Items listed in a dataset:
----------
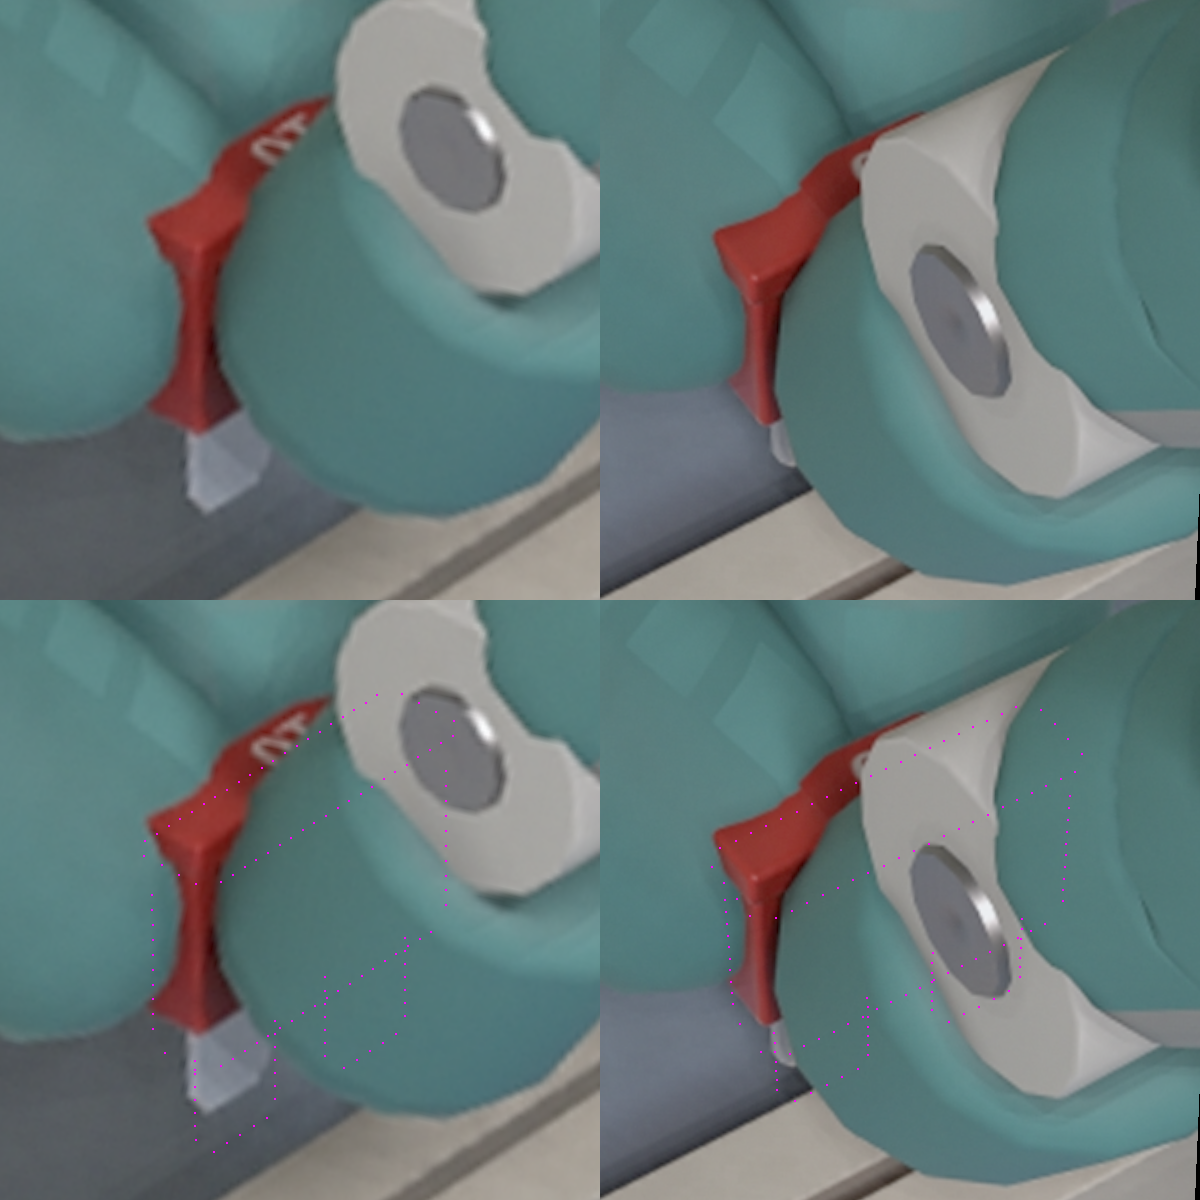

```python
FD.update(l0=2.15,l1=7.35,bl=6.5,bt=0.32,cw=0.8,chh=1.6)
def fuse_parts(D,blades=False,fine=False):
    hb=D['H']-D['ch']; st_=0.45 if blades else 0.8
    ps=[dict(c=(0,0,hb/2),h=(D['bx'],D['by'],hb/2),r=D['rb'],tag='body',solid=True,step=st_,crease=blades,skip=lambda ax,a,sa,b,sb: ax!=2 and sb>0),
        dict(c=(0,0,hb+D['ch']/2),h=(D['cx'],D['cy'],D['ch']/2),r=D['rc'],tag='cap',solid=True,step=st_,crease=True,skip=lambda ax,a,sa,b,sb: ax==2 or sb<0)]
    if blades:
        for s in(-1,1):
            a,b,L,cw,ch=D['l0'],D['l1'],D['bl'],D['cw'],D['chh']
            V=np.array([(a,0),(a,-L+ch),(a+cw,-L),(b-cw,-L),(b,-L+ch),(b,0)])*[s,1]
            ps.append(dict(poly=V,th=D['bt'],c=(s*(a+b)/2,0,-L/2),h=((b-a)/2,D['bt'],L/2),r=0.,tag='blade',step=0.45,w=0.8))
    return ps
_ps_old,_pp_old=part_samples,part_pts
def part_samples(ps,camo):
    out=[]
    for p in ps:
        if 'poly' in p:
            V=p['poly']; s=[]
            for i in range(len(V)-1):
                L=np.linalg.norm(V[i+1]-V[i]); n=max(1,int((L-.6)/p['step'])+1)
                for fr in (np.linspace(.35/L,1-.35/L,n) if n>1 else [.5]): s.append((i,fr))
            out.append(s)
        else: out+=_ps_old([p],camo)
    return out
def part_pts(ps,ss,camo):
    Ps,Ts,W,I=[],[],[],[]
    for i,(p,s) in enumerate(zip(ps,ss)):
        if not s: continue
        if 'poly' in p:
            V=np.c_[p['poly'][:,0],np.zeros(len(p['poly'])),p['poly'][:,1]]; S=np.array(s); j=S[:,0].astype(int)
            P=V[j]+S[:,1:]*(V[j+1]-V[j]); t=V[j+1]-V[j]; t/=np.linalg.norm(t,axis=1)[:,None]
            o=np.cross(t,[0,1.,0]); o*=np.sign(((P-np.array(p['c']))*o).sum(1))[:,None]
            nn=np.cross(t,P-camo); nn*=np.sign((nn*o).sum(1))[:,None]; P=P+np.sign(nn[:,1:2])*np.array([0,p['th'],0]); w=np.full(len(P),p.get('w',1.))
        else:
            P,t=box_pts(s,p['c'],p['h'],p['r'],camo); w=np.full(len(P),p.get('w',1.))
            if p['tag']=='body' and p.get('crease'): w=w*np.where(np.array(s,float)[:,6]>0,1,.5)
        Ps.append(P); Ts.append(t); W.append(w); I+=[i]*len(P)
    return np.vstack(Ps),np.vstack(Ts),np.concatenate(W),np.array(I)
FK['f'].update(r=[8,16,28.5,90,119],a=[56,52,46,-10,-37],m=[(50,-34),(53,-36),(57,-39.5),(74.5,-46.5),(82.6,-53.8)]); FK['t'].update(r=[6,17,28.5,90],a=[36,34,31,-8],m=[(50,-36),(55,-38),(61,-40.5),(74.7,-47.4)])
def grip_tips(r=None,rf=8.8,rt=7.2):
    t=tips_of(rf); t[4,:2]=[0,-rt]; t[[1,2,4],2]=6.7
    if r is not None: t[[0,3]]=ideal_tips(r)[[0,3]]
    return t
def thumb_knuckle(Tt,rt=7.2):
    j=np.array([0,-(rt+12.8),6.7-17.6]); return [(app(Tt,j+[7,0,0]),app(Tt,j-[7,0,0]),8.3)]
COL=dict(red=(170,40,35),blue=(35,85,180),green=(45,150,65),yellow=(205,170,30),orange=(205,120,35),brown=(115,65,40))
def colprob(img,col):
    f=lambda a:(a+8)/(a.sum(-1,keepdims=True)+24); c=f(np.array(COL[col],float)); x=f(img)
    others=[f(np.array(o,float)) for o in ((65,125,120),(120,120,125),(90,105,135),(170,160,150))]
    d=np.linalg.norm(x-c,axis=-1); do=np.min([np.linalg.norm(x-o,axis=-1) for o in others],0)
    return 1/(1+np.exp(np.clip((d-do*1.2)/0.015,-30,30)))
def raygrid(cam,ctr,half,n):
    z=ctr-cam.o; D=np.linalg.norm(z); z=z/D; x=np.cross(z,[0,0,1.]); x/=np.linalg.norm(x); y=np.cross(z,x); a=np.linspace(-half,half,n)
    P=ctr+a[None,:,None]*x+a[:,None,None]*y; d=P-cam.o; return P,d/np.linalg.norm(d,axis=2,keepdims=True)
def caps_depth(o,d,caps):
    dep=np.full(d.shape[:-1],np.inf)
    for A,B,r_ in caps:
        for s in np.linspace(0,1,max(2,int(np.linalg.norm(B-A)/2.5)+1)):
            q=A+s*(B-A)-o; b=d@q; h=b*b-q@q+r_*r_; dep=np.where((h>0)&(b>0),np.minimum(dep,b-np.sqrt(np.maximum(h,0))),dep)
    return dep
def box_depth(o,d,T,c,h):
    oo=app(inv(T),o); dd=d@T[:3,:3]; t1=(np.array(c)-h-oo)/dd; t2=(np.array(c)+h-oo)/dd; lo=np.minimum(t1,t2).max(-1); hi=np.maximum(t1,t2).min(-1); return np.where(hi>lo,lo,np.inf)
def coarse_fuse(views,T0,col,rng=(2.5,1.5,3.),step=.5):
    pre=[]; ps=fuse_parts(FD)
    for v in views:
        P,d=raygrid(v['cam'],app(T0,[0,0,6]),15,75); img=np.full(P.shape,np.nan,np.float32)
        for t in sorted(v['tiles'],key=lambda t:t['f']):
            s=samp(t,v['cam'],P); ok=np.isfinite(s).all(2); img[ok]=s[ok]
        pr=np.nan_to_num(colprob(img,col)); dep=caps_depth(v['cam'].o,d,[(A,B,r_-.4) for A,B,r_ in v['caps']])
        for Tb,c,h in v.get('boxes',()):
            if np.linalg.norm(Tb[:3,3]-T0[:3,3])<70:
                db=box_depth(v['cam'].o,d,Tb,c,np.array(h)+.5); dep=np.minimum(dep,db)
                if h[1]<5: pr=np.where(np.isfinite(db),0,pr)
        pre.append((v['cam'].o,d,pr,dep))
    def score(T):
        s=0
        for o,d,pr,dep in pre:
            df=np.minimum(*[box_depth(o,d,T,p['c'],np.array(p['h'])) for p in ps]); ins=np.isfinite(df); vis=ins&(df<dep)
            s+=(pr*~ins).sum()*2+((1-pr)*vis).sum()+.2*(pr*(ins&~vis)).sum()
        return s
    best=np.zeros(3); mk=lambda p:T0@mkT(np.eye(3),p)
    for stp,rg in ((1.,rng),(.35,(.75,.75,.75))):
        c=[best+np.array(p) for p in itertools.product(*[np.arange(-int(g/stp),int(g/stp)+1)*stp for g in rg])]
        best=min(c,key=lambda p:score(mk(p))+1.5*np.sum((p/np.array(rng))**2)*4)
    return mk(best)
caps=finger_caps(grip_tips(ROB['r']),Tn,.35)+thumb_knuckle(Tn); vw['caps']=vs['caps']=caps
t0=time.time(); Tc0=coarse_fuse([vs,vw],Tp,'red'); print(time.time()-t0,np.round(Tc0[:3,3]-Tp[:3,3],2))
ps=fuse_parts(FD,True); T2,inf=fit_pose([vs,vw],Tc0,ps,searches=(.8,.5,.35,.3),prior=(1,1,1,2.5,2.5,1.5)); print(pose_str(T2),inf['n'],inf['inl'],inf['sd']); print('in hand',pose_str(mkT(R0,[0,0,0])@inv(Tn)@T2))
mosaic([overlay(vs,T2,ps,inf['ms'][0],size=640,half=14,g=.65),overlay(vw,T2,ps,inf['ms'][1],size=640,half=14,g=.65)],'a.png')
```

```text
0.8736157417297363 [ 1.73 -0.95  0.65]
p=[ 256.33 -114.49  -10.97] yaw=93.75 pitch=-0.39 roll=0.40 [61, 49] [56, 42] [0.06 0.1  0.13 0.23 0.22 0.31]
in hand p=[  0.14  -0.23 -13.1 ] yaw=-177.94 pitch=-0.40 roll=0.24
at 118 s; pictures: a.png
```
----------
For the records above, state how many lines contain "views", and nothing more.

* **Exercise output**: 2